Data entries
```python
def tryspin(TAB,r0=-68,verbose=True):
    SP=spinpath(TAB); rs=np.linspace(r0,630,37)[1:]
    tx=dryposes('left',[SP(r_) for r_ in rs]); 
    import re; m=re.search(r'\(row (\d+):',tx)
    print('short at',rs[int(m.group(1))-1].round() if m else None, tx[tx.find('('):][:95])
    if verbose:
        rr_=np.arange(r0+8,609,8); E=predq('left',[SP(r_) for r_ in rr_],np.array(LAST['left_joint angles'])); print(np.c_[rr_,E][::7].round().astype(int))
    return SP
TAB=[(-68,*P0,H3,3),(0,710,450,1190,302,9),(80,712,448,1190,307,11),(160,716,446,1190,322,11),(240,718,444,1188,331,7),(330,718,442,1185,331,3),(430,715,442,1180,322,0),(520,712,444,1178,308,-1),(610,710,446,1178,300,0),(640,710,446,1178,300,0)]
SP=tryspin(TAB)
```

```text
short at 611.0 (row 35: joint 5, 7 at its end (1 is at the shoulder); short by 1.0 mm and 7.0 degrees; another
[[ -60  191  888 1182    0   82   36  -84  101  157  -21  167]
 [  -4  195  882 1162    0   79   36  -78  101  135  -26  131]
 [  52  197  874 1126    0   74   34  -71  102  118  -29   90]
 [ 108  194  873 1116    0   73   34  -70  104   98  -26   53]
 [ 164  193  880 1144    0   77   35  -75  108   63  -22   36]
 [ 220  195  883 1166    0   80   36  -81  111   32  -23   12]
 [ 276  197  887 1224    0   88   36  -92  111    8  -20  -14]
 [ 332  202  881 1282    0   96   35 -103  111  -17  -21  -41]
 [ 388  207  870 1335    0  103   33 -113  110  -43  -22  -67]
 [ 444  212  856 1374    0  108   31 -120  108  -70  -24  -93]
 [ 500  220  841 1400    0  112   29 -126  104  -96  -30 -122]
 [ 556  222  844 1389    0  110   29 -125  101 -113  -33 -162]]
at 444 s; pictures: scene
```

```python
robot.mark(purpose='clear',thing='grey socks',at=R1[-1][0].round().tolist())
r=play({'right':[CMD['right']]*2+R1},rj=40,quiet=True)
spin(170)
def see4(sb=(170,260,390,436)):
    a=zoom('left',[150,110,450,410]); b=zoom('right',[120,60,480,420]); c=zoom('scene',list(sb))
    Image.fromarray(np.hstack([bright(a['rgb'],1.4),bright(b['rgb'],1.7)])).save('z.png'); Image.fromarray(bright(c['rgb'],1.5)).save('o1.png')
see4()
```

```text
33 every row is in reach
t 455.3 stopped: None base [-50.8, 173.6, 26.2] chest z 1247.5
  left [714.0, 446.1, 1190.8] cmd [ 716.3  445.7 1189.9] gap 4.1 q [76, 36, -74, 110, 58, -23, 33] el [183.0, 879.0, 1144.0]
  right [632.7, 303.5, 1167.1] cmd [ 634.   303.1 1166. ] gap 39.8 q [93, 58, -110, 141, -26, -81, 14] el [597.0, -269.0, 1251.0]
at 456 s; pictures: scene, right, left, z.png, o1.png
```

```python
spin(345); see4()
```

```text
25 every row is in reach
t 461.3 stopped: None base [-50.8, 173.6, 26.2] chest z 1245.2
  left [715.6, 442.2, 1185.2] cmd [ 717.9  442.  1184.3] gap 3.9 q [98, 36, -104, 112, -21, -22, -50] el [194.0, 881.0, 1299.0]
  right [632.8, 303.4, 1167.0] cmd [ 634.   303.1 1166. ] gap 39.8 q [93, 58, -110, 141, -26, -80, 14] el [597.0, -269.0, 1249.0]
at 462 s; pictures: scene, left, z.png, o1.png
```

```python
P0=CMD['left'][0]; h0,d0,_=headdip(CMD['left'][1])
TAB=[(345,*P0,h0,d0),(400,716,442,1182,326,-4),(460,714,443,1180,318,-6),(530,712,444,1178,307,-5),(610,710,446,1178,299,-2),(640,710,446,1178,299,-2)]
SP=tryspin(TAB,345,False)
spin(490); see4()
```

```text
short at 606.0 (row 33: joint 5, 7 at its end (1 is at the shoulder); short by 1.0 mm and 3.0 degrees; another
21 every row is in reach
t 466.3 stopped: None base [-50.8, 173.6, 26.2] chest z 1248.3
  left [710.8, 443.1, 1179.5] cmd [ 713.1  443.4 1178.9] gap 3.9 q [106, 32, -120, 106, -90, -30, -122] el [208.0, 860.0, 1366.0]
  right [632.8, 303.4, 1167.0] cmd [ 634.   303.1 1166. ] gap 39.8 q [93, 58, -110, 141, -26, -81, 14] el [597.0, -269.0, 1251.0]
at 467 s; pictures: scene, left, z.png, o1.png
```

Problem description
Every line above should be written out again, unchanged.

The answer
```python
def tryspin(TAB,r0=-68,verbose=True):
    SP=spinpath(TAB); rs=np.linspace(r0,630,37)[1:]
    tx=dryposes('left',[SP(r_) for r_ in rs]); 
    import re; m=re.search(r'\(row (\d+):',tx)
    print('short at',rs[int(m.group(1))-1].round() if m else None, tx[tx.find('('):][:95])
    if verbose:
        rr_=np.arange(r0+8,609,8); E=predq('left',[SP(r_) for r_ in rr_],np.array(LAST['left_joint angles'])); print(np.c_[rr_,E][::7].round().astype(int))
    return SP
TAB=[(-68,*P0,H3,3),(0,710,450,1190,302,9),(80,712,448,1190,307,11),(160,716,446,1190,322,11),(240,718,444,1188,331,7),(330,718,442,1185,331,3),(430,715,442,1180,322,0),(520,712,444,1178,308,-1),(610,710,446,1178,300,0),(640,710,446,1178,300,0)]
SP=tryspin(TAB)
```

```text
short at 611.0 (row 35: joint 5, 7 at its end (1 is at the shoulder); short by 1.0 mm and 7.0 degrees; another
[[ -60  191  888 1182    0   82   36  -84  101  157  -21  167]
 [  -4  195  882 1162    0   79   36  -78  101  135  -26  131]
 [  52  197  874 1126    0   74   34  -71  102  118  -29   90]
 [ 108  194  873 1116    0   73   34  -70  104   98  -26   53]
 [ 164  193  880 1144    0   77   35  -75  108   63  -22   36]
 [ 220  195  883 1166    0   80   36  -81  111   32  -23   12]
 [ 276  197  887 1224    0   88   36  -92  111    8  -20  -14]
 [ 332  202  881 1282    0   96   35 -103  111  -17  -21  -41]
 [ 388  207  870 1335    0  103   33 -113  110  -43  -22  -67]
 [ 444  212  856 1374    0  108   31 -120  108  -70  -24  -93]
 [ 500  220  841 1400    0  112   29 -126  104  -96  -30 -122]
 [ 556  222  844 1389    0  110   29 -125  101 -113  -33 -162]]
at 444 s; pictures: scene
```

```python
robot.mark(purpose='clear',thing='grey socks',at=R1[-1][0].round().tolist())
r=play({'right':[CMD['right']]*2+R1},rj=40,quiet=True)
spin(170)
def see4(sb=(170,260,390,436)):
    a=zoom('left',[150,110,450,410]); b=zoom('right',[120,60,480,420]); c=zoom('scene',list(sb))
    Image.fromarray(np.hstack([bright(a['rgb'],1.4),bright(b['rgb'],1.7)])).save('z.png'); Image.fromarray(bright(c['rgb'],1.5)).save('o1.png')
see4()
```

```text
33 every row is in reach
t 455.3 stopped: None base [-50.8, 173.6, 26.2] chest z 1247.5
  left [714.0, 446.1, 1190.8] cmd [ 716.3  445.7 1189.9] gap 4.1 q [76, 36, -74, 110, 58, -23, 33] el [183.0, 879.0, 1144.0]
  right [632.7, 303.5, 1167.1] cmd [ 634.   303.1 1166. ] gap 39.8 q [93, 58, -110, 141, -26, -81, 14] el [597.0, -269.0, 1251.0]
at 456 s; pictures: scene, right, left, z.png, o1.png
```

```python
spin(345); see4()
```

```text
25 every row is in reach
t 461.3 stopped: None base [-50.8, 173.6, 26.2] chest z 1245.2
  left [715.6, 442.2, 1185.2] cmd [ 717.9  442.  1184.3] gap 3.9 q [98, 36, -104, 112, -21, -22, -50] el [194.0, 881.0, 1299.0]
  right [632.8, 303.4, 1167.0] cmd [ 634.   303.1 1166. ] gap 39.8 q [93, 58, -110, 141, -26, -80, 14] el [597.0, -269.0, 1249.0]
at 462 s; pictures: scene, left, z.png, o1.png
```

```python
P0=CMD['left'][0]; h0,d0,_=headdip(CMD['left'][1])
TAB=[(345,*P0,h0,d0),(400,716,442,1182,326,-4),(460,714,443,1180,318,-6),(530,712,444,1178,307,-5),(610,710,446,1178,299,-2),(640,710,446,1178,299,-2)]
SP=tryspin(TAB,345,False)
spin(490); see4()
```

```text
short at 606.0 (row 33: joint 5, 7 at its end (1 is at the shoulder); short by 1.0 mm and 3.0 degrees; another
21 every row is in reach
t 466.3 stopped: None base [-50.8, 173.6, 26.2] chest z 1248.3
  left [710.8, 443.1, 1179.5] cmd [ 713.1  443.4 1178.9] gap 3.9 q [106, 32, -120, 106, -90, -30, -122] el [208.0, 860.0, 1366.0]
  right [632.8, 303.4, 1167.0] cmd [ 634.   303.1 1166. ] gap 39.8 q [93, 58, -110, 141, -26, -81, 14] el [597.0, -269.0, 1251.0]
at 467 s; pictures: scene, left, z.png, o1.png
```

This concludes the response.